I talked about the black Omega Seamaster Diver 300M Chronograph in the previous installment of “The Best Boring But Brilliant Watches In The World”, but now it’s time for something completely different. The Patek Philippe Calatrava. The Calatrava started out as a humble dress watch, but it also has a more outgoing and exuberant side that might surprise you. However, at heart, a Calatrava remains a very traditional and soft-spoken creation.

Forgive me for sounding pretentious, but a classic Patek Philippe Calatrava reminds me a bit of a Schubert piano sonata. If my dad reads this, he would be proud, because it’s proof he didn’t play me all that classical music for nothing when I was still a young lad. Anyway, Schubert’s piano sonatas were discarded for a long period of time because they were not of the same (extremely high) standard as the piano music Beethoven composed. As a kid, I preferred Beethoven to Schubert by a long stretch even though I was by no means an expert or could tell exactly why. To the music world, Schubert’s work lacked the structural complexity and emotional substance Beethoven put into his sonatas. To put it plainly, it was considered boring.

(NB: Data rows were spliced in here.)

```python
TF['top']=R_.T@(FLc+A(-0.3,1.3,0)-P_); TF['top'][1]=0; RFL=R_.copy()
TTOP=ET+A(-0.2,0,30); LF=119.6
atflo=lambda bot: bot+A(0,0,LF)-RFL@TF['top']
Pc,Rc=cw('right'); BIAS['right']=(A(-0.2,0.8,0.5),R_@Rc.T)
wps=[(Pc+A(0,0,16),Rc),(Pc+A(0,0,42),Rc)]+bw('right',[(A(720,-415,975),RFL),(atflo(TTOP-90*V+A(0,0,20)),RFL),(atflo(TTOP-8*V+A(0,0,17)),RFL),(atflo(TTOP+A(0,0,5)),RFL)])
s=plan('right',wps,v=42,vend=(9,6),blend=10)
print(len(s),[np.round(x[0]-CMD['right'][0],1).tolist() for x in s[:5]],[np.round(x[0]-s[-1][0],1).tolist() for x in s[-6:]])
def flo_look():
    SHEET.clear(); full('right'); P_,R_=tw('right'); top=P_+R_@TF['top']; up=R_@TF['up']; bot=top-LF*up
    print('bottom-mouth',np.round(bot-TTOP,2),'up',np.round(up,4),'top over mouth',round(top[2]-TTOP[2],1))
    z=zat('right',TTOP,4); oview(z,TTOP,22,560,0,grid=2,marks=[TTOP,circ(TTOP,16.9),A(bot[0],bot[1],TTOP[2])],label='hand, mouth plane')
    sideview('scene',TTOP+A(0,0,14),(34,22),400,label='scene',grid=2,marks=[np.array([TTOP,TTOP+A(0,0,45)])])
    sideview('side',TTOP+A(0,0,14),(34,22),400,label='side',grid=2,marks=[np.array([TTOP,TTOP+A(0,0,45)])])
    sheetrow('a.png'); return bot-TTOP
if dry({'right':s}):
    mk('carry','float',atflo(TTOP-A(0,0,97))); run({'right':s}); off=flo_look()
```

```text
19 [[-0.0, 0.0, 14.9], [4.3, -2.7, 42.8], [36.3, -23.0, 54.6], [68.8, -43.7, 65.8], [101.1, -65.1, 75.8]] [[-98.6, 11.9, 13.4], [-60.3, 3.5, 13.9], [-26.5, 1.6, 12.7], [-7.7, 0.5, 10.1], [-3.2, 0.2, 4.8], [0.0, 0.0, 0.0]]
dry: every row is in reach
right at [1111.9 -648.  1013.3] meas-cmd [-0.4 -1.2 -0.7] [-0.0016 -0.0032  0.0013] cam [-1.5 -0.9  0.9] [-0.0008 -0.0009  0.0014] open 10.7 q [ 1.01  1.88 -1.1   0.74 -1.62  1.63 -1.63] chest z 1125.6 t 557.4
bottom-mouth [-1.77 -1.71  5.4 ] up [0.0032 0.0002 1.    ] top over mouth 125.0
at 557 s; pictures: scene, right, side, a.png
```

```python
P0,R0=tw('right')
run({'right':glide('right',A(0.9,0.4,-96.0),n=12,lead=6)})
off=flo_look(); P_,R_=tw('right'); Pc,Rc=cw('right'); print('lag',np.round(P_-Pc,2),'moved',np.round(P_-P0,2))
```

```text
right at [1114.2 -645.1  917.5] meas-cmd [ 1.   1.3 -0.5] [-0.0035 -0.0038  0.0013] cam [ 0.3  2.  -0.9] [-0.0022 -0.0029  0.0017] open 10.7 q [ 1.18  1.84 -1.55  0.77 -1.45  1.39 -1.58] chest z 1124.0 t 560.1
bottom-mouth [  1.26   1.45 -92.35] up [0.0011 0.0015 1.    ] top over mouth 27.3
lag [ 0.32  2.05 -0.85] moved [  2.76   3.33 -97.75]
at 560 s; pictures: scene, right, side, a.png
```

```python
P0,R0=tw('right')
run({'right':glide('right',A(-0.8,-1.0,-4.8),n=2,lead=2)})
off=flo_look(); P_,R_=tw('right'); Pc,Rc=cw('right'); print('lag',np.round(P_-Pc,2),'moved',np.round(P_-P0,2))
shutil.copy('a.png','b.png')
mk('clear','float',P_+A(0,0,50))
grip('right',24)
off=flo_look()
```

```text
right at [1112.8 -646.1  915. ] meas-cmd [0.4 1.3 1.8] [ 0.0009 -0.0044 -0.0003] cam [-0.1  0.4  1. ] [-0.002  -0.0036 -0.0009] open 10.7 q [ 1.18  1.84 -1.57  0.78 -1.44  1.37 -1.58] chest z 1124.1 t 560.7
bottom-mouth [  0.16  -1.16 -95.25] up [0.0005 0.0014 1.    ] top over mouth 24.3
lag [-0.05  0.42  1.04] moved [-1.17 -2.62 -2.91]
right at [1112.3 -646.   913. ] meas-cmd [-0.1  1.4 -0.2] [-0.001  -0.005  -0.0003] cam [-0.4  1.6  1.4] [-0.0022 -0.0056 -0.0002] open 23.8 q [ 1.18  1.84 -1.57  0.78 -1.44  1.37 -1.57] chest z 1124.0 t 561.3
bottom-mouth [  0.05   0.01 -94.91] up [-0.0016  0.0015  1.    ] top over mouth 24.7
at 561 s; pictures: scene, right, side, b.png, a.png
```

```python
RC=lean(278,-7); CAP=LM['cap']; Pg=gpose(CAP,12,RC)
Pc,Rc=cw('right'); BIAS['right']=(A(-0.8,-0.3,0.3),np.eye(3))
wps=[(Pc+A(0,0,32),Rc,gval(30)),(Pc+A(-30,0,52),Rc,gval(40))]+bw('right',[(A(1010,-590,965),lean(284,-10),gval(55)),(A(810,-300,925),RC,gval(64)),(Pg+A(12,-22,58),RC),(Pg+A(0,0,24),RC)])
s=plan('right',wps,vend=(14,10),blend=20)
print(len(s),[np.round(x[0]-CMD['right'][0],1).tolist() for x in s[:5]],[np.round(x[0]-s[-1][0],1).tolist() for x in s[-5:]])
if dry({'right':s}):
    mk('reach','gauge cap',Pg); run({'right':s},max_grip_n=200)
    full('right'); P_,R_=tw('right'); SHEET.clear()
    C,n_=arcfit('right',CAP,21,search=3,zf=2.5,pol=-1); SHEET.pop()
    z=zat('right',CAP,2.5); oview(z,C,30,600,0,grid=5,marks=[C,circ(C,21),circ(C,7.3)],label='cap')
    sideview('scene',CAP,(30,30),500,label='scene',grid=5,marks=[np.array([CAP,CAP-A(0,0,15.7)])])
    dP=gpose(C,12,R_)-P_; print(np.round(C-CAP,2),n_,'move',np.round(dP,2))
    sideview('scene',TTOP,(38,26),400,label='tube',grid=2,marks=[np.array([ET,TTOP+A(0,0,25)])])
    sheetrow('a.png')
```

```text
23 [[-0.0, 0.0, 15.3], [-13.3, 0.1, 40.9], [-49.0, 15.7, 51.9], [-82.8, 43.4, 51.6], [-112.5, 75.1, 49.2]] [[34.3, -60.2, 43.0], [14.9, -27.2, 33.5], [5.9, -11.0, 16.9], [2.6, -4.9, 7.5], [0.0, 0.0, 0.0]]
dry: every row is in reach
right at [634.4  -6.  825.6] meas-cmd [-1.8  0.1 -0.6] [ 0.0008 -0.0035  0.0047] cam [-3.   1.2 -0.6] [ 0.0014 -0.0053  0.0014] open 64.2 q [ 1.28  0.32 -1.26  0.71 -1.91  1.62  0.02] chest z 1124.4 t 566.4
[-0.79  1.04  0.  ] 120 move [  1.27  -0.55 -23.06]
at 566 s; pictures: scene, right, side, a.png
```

The young Franz Schubert by Josef Abel Banner

Still rambling on about Schubert?

Please allow me to continue about a long-gone Austrian composer just a bit longer, just to make my point regarding the Calatrava. Schubert’s last three piano sonata’s he wrote a couple of months before his death in 1828, D. 958, 959, and 960, were not even published until about ten years after his death. But times change. And so by the late 20th century, Schubert’s piano sonatas — particularly those last three — were considered masterpieces and important milestones in piano music.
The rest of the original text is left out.